Extraña coincidencia la que hay entre los dos 11 de septiembre. Porque las analogías no se ciñen a la fecha en la que termina el verano. Ya desde el mes de agosto de 1682, el sultán Mehmet IV había planificado la denuncia del tratado de paz vicenal firmado con Leopoldo, que expiraría en el 84, amén de haber lanzado una ofensiva que, desde los Balcanes, debería pasar por Hungría y terminar con la ocupación de Viena, la capital del imperio.
¿Terminar? Nadie puede asegurar que la conquista de Viena, un evento clamoroso en sí mismo, fuese la última etapa de la penetración turca en Europa. Más aún, parece poco probable que, ocupada la capital austriaca, la conquista no continuase en el resto del continente. Las ambiciones del sultán eran similares a las de su predecesor Suleimán, que había desencadenado en 1529 y en 1541 una incursión en Europa, en la que conquistó gran parte de Hungría.

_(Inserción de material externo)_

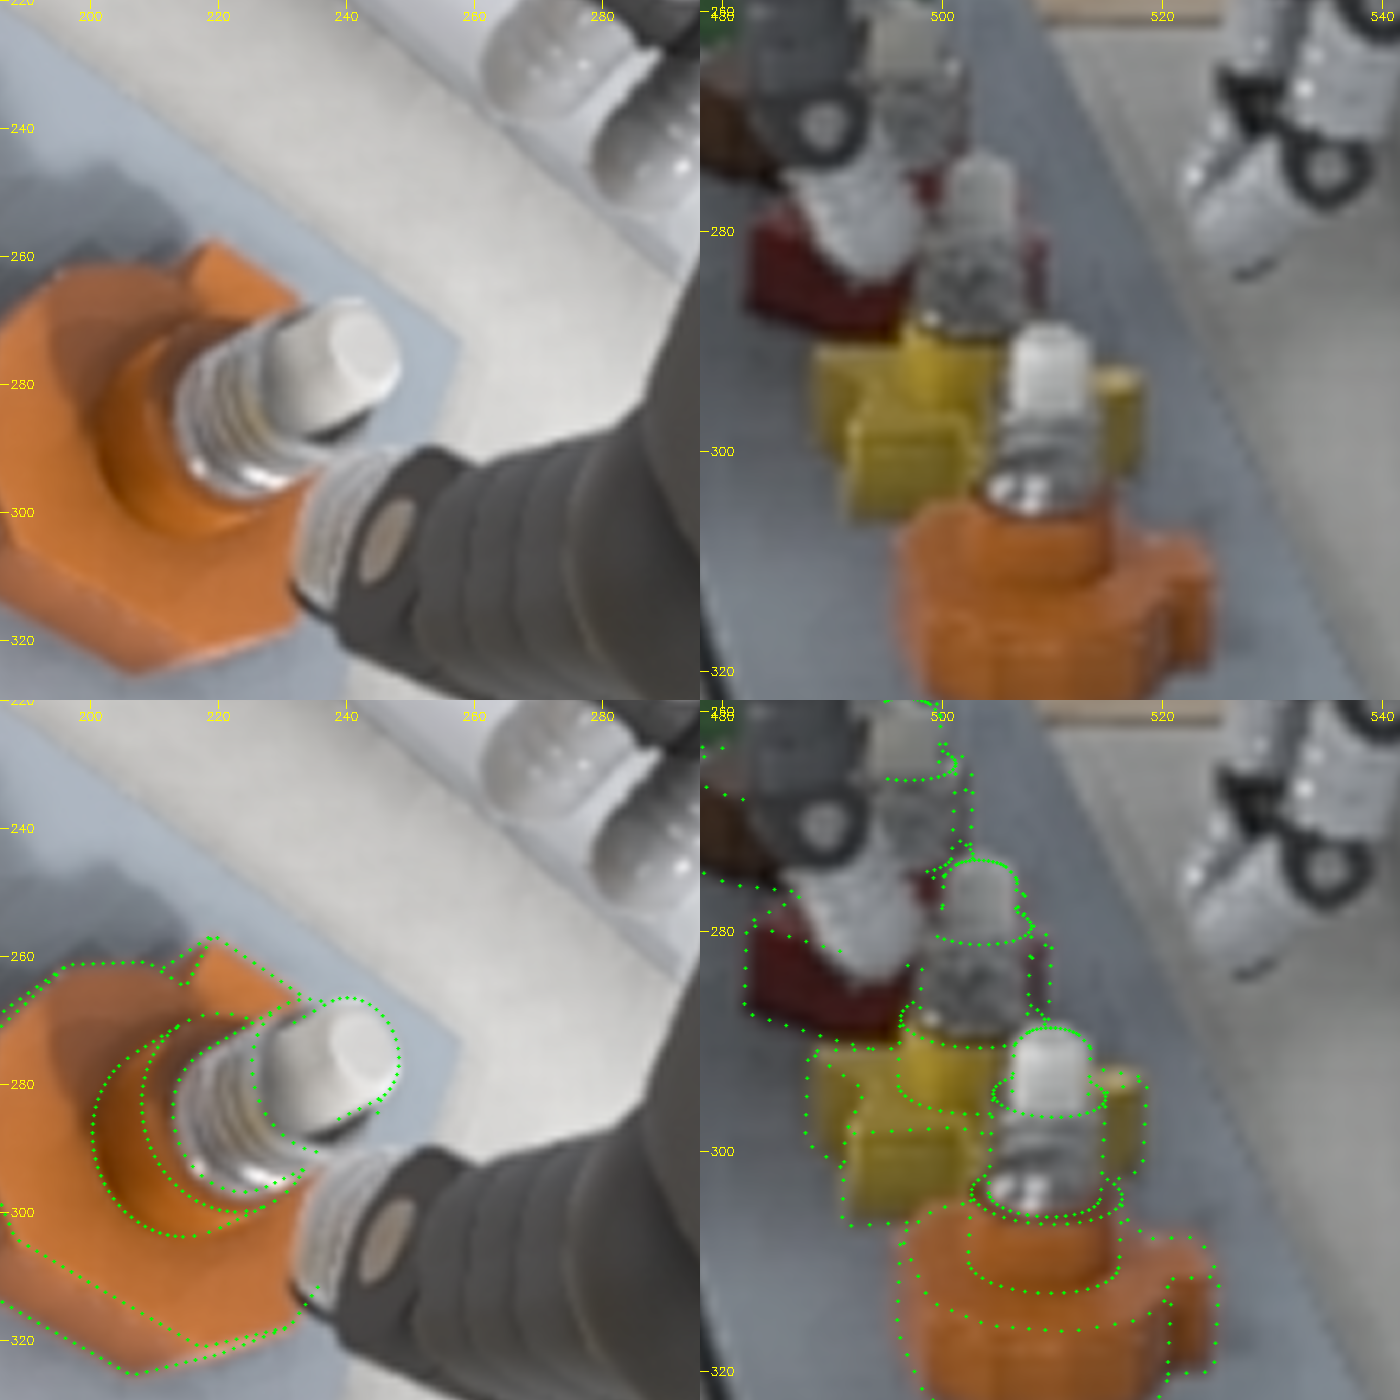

Pero el 11 y el 12 de septiembre de 1683 los turcos fueron derrotados y tuvieron que hacer frente a una contraofensiva que duró 15 años y que, por sus características de Santa Alianza bendecida por el Sumo Pontífice, fue llamada la última cruzada. Más aún, en 1699 fueron obligados a firmar la paz de Karlowitz que, según la opinión unánime de los historiadores, marcó el punto de inflexión, lento pero irreversible, del hundimiento del Imperio Otomano.
Aquel día, pues, cambió la Historia y es un gran servicio el que presta la editorial Mulino traduciendo el mejor libro sobre el acontecimiento, obra del historiador inglés John Stoye, titulado El asedio de Viena. En este amplio y profundo ensayo, Stoye, amén de explicar cómo sucedieron las cosas, se detiene en las contradicciones de la Europa cristiana que permitieron a los turcos atreverse a desafiarla. Fue, de hecho, el rey católico francés, Luis XIV, el que animó con todos los medios a su alcance al sultán a atacar al Imperio Austriaco.

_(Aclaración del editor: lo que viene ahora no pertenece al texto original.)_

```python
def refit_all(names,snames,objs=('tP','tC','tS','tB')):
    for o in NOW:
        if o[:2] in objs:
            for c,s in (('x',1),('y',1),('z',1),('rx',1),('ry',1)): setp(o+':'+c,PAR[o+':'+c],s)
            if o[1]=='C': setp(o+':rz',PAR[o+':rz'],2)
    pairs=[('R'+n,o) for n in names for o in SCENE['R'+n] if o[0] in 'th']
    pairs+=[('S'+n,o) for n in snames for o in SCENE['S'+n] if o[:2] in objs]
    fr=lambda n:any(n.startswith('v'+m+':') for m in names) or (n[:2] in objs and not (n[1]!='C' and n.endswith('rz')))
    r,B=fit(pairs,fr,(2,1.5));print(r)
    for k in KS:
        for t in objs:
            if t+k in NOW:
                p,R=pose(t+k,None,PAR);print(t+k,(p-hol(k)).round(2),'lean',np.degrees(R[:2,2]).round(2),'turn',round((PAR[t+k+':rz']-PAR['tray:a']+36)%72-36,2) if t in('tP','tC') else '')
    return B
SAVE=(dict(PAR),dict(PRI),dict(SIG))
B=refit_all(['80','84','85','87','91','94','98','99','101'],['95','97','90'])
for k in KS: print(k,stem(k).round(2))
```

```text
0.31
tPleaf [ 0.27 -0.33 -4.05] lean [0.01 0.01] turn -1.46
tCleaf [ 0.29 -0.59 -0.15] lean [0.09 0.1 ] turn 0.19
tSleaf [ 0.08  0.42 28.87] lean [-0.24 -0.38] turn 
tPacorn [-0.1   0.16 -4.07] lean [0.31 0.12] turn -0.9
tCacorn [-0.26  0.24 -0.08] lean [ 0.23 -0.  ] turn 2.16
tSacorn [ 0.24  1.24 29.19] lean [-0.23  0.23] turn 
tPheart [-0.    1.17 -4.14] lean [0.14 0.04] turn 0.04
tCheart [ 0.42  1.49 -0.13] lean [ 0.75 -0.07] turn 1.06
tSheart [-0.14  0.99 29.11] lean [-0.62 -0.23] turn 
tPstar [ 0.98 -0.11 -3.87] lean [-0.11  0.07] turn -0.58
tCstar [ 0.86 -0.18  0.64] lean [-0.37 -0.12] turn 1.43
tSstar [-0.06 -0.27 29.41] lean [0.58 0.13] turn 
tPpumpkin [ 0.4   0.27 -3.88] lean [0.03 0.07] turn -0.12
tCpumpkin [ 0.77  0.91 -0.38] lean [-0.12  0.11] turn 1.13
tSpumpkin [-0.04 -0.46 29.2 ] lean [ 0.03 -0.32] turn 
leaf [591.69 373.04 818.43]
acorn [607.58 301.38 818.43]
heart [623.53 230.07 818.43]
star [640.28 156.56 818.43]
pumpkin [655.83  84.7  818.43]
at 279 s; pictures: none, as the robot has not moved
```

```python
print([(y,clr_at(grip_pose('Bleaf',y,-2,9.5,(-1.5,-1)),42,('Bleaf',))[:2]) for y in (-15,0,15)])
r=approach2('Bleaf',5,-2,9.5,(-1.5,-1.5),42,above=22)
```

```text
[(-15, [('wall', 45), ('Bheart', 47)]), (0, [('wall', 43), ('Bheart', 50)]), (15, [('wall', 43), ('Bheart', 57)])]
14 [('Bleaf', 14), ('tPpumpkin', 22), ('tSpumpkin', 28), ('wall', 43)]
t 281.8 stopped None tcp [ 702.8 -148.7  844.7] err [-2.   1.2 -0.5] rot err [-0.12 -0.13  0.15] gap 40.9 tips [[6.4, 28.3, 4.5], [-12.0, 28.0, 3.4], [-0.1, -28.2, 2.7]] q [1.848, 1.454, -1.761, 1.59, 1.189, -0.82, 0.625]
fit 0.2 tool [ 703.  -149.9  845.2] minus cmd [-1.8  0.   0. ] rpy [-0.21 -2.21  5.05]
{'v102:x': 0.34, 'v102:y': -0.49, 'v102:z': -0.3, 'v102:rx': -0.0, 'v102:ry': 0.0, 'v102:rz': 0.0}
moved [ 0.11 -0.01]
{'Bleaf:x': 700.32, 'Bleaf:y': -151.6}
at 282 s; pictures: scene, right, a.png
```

Su embajador en Estambul, Guilleragues, llega a decir abiertamente que, aunque su rey mantuviese el compromiso de acudir en ayuda de los polacos si fuesen agredidos por los turcos, nada hacía pensar que haría lo mismo para apoyar a Leopoldo.
De esta forma y mientras iban pasando las semanas, Guilleragues repetía, una y otra vez, que, en el caso de que los turcos atacasen a Austria, los franceses no moverían un dedo e, incluso, podrían asestar una puñalada trapera a Leopoldo, aprovechando así la ocasión para vengarse de 1673, cuando el emperador se había aliado con los herejes holandeses en guerra contra Luis XIV.

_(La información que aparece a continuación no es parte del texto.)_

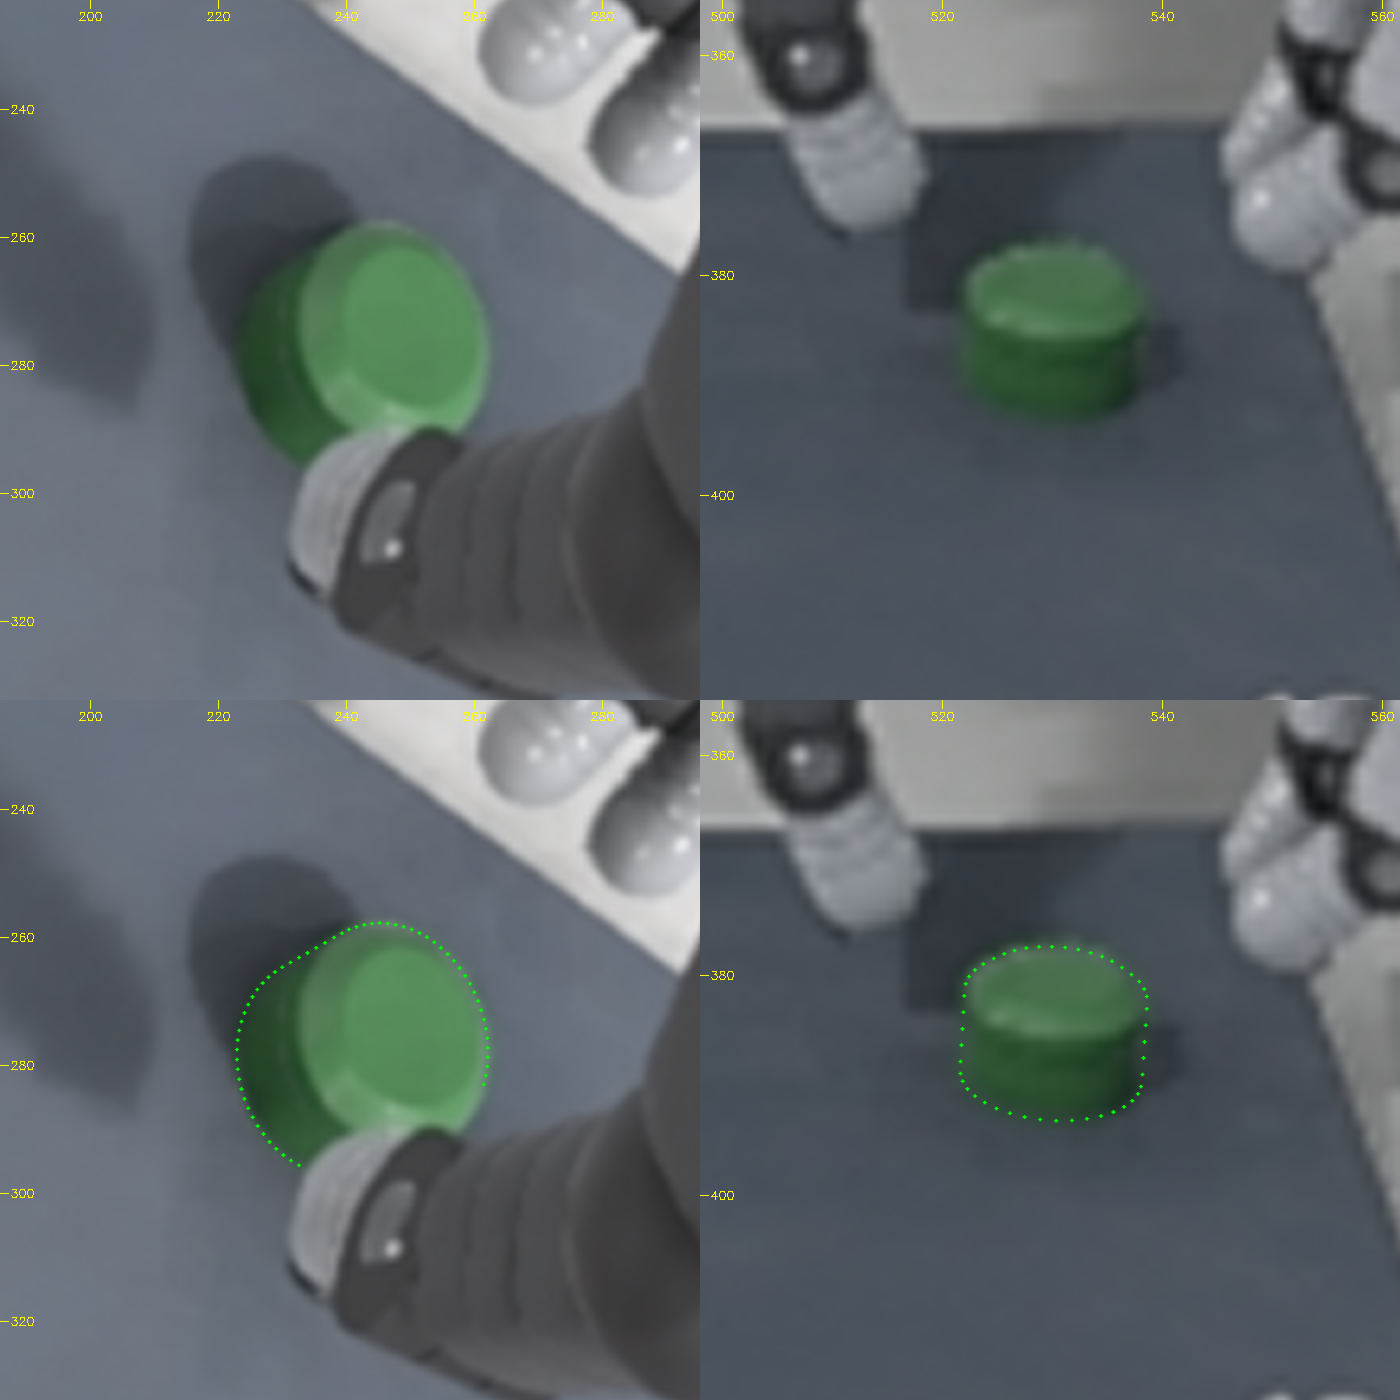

Un argumento tremendamente atractivo para los turcos, dado que recordaban lo eficaz que había sido la fuerza de expedición enviada por los franceses en auxilio de Austria en 1664, así como la enviada a Creta en 1669. De hecho, desde entonces, nunca se atrevieron a enfrentarse a una coalición, aunque sólo fuese ocasional, entre austriacos y franceses.
Pero, en Roma se habían dado cuenta de lo real que era la amenaza turca. En 1676, había subido al solio pontificio Inocencio XI, que declara de inmediato su deseo de pacificar Occidente para lanzar un ataque contra el sultán. En un primer momento, sin embargo, el Papa Inocencio apoya las reivindicaciones del rey francés en contra del emperador austriaco, que le parecía titubeante ante el proyecto antiturco.
El Papa comienza a cambiar de idea con la predicación de Marco d'Aviano, un fraile capuchino que obtuvo una enorme popularidad entre 1679 y 1680 tras una epidemia de peste bubónica. Durante esta epidemia le fueron atribuidos, tanto en las Cortes Reales como entre la gente del pueblo, episodios milagrosos de curaciones que le confirieron un aura de santidad. Carlo de Lorena, por ejemplo, considera haber sido curado gracias a sus oraciones y, desde ese momento, se convierte en su hijo espiritual. D'Aviano pidió a la gente que se alistase en la guerra contra los turcos y, en 1681, intentó llevar su predicación a Francia, pero Luis XIV lo expulsó por la fuerza del país, algo que disgustó profundamente al Papa.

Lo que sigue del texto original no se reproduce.